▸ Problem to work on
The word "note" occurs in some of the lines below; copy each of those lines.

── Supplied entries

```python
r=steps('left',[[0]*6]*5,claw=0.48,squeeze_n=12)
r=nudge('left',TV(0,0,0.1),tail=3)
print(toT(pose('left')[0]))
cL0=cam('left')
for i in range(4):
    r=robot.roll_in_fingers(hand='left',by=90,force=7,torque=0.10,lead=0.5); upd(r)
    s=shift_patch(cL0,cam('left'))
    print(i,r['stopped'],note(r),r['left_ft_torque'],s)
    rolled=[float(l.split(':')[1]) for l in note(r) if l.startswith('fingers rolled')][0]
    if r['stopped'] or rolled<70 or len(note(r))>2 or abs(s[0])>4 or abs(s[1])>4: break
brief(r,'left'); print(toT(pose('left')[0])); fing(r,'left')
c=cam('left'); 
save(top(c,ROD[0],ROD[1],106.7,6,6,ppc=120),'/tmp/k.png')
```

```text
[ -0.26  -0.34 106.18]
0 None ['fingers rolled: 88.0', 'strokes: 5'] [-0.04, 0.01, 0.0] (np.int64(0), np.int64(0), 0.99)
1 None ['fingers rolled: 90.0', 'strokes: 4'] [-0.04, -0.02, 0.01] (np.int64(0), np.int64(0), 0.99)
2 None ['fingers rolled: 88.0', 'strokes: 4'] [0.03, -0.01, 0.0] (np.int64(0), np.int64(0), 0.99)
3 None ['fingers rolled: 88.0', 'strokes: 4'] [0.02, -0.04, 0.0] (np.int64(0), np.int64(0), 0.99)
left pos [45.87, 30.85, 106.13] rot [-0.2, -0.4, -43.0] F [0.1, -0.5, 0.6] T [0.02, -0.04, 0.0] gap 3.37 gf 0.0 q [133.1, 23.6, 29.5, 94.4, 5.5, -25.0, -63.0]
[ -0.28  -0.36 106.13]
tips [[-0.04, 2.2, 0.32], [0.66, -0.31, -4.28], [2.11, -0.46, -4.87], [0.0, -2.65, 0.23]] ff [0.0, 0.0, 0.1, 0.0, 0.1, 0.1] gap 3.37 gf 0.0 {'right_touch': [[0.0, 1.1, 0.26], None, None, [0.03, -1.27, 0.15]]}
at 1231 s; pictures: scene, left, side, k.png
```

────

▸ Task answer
    print(i,r['stopped'],note(r),r['left_ft_torque'],s)
    rolled=[float(l.split(':')[1]) for l in note(r) if l.startswith('fingers rolled')][0]
    if r['stopped'] or rolled<70 or len(note(r))>2 or abs(s[0])>4 or abs(s[1])>4: break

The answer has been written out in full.